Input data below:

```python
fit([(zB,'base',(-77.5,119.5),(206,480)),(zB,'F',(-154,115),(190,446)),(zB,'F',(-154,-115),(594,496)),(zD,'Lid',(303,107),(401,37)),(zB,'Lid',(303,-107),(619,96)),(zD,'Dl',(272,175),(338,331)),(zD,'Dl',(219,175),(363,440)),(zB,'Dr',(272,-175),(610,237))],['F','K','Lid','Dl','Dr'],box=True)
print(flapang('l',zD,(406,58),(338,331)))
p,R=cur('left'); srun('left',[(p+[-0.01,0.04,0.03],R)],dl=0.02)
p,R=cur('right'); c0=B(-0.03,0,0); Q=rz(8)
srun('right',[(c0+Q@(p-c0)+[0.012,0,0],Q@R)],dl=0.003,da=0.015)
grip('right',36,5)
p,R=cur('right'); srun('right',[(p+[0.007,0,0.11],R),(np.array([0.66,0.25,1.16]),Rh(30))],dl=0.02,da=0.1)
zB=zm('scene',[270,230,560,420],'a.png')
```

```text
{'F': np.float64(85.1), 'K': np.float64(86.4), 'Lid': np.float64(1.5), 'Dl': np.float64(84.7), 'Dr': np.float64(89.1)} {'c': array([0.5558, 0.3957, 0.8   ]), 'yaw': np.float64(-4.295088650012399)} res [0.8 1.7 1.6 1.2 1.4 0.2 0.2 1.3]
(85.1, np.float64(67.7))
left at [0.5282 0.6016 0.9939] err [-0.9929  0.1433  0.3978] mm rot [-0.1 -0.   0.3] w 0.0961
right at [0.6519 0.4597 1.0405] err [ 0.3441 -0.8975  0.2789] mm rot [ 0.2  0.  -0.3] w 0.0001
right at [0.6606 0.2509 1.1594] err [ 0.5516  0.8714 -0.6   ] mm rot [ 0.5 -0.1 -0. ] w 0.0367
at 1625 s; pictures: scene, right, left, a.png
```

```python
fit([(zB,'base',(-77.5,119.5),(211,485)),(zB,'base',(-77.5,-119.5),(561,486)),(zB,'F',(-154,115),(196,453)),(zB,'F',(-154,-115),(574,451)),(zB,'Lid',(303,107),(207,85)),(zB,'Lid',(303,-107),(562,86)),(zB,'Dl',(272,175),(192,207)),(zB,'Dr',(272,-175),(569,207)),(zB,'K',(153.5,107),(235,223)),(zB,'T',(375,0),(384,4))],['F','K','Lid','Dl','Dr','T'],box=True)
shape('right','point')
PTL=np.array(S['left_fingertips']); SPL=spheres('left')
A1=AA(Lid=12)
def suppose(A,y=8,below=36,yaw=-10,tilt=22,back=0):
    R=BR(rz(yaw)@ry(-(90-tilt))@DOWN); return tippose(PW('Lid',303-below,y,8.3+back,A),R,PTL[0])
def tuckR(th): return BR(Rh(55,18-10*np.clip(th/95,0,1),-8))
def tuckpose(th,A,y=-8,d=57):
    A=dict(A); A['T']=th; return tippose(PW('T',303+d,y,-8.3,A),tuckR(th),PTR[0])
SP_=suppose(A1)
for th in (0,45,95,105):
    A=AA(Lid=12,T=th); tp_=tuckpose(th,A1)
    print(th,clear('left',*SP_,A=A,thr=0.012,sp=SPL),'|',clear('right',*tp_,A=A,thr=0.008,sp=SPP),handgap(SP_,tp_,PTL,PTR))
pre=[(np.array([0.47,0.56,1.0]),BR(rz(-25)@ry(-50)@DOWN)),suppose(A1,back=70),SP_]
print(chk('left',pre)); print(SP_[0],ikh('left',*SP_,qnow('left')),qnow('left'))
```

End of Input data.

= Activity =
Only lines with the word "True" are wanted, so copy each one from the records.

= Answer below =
fit([(zB,'base',(-77.5,119.5),(206,480)),(zB,'F',(-154,115),(190,446)),(zB,'F',(-154,-115),(594,496)),(zD,'Lid',(303,107),(401,37)),(zB,'Lid',(303,-107),(619,96)),(zD,'Dl',(272,175),(338,331)),(zD,'Dl',(219,175),(363,440)),(zB,'Dr',(272,-175),(610,237))],['F','K','Lid','Dl','Dr'],box=True)
fit([(zB,'base',(-77.5,119.5),(211,485)),(zB,'base',(-77.5,-119.5),(561,486)),(zB,'F',(-154,115),(196,453)),(zB,'F',(-154,-115),(574,451)),(zB,'Lid',(303,107),(207,85)),(zB,'Lid',(303,-107),(562,86)),(zB,'Dl',(272,175),(192,207)),(zB,'Dr',(272,-175),(569,207)),(zB,'K',(153.5,107),(235,223)),(zB,'T',(375,0),(384,4))],['F','K','Lid','Dl','Dr','T'],box=True)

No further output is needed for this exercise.